In "Show," at Walker Contemporary, hands crack whips, a pair of sequined heels decorated with fur stand empty on some floor, peacock pasties decorate a lady's tah-tahs. Horenstein moves in close for a shot of a burlesque performer biting her glittery lips. He frames a woman's behind clothed only in a garter belt and fishnet stockings. A drag queen's great frizzy wig and perfect theatrical make-up contrast with his/her chubby chest. The shots are all large, pretty, glittery, sexy dreams. These aren't about digging behind the scenes. These are photos of the fantasy.

Fantasy is also the subject of "Virtuoso Illusion: Cross-Dressing and the New Media Avant-Garde," at MIT's List Visual Arts Center. "What is emerging among today's artists is cross-dressing as part of a larger experiment in language and perception" to create "a perceptual jolt to traditional ways of viewing," writes curator Michael Rush, director of Brandeis's Rose Art Museum until last June.

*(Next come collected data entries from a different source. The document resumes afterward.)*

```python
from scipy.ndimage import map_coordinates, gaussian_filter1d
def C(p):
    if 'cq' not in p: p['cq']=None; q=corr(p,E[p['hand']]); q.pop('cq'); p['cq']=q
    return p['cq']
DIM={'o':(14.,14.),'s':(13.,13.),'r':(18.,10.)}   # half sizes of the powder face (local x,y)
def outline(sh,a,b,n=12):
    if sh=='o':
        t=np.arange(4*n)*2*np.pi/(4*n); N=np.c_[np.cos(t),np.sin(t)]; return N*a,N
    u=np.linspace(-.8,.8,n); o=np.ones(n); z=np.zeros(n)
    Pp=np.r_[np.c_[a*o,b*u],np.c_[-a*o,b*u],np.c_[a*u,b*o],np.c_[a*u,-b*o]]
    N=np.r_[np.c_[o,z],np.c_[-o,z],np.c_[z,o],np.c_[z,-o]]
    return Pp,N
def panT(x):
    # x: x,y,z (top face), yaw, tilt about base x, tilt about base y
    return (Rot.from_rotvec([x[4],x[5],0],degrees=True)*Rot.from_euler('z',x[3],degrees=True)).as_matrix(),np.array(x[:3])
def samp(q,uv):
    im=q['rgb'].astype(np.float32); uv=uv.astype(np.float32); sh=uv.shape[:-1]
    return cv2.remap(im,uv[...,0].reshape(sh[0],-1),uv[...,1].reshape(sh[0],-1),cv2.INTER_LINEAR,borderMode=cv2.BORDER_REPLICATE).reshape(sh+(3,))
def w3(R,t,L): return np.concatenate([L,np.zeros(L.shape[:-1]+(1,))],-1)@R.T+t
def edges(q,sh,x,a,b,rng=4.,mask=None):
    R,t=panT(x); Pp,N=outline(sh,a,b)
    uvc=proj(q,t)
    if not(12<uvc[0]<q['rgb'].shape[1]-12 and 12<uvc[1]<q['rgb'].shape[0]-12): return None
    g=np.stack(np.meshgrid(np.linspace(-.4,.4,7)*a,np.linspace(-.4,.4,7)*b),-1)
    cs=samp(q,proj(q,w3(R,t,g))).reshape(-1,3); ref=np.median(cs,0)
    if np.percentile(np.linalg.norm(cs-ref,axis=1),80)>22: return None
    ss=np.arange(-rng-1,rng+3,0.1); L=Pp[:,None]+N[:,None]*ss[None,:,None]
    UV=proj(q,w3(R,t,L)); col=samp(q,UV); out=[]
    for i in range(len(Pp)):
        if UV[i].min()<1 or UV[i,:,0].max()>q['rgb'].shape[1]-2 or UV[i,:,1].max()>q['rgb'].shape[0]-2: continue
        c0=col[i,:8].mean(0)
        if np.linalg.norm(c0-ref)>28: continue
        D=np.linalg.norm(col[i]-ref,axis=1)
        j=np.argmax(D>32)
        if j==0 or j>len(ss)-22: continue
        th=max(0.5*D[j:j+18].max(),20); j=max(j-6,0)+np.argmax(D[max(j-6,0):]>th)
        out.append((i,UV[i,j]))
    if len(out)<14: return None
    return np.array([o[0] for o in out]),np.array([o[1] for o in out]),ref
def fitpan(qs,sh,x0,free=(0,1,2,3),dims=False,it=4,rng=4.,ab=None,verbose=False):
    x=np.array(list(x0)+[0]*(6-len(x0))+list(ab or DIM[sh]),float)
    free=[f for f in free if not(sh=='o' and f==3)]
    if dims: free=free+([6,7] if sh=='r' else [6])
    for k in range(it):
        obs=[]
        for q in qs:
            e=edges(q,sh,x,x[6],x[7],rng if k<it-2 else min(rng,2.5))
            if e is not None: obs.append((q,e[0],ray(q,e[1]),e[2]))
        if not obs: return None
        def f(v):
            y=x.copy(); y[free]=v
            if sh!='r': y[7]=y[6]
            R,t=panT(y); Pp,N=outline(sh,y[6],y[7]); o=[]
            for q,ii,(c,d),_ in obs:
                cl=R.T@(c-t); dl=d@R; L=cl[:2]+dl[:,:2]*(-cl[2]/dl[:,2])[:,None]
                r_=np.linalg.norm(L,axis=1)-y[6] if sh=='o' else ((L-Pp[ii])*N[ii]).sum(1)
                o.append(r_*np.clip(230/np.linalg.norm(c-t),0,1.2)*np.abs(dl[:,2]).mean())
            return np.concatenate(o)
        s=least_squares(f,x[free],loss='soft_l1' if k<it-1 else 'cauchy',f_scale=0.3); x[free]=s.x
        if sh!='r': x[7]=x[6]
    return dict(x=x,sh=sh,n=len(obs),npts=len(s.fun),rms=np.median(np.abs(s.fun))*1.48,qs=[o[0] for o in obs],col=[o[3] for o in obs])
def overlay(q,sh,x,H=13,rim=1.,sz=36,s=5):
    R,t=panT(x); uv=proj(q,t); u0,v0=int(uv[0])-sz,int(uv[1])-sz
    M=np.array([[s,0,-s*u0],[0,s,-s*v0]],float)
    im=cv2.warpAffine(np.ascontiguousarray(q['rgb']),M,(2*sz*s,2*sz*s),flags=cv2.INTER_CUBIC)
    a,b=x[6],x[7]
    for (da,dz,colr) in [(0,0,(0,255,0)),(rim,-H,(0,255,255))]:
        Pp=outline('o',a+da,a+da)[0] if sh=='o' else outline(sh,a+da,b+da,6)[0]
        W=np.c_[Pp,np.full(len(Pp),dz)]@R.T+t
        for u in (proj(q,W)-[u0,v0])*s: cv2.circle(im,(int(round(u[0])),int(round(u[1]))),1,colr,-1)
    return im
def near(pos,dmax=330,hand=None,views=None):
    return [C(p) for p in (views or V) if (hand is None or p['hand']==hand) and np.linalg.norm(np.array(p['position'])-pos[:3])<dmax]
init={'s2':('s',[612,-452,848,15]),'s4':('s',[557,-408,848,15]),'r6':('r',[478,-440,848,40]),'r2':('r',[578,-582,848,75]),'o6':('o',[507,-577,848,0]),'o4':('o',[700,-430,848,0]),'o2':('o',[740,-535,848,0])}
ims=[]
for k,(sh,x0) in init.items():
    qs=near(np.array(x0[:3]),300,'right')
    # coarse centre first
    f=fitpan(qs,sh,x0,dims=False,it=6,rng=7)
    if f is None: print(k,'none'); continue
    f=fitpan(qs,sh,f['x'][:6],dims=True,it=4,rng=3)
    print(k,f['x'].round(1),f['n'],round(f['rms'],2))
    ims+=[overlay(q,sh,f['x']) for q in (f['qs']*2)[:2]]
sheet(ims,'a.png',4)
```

The 17-artist show offers photos of men and women posing as the opposite sex and four and a half hours of videos. Much of it is the usual guys dressed up as gals, from Andy Warhol in lipstick and wig in 1981 to Kalup Linzy's over-the-top 2005 soap opera to John Kelly's deliciously loopy 1993 film "Vander Clyde Becomes Barbette," in which a guy answers an ad to fill an open spot in a nightclub act. But it's a sister act. "Would you be willing to wear a wig?" the ladies ask.

Rush's thesis begins with a 1925 optical-illusion film attributed to Marcel Duchamp's alter ego, Rrose Sélavy. The idea is that taking on this new character provided one more way for Duchamp — and his descendants — to open a trapdoor under what had seemed the sure footing of what art and artists are and what it all means.

This work coincides with a growth of theatricality in art since at least the '70s, from Cindy Sherman to Gregory Crewdson. Rush highlights the gender-bending end of the trend, such as Matthew Barney's epic filmic ode to testicles, The Cremaster Cycle — represented here by a single photo of Barney as a natty satyr drenched in Vaseline. But it all may reflect a general Hollywoodization of art and a return to narrative, with ever bigger budgets and special effects.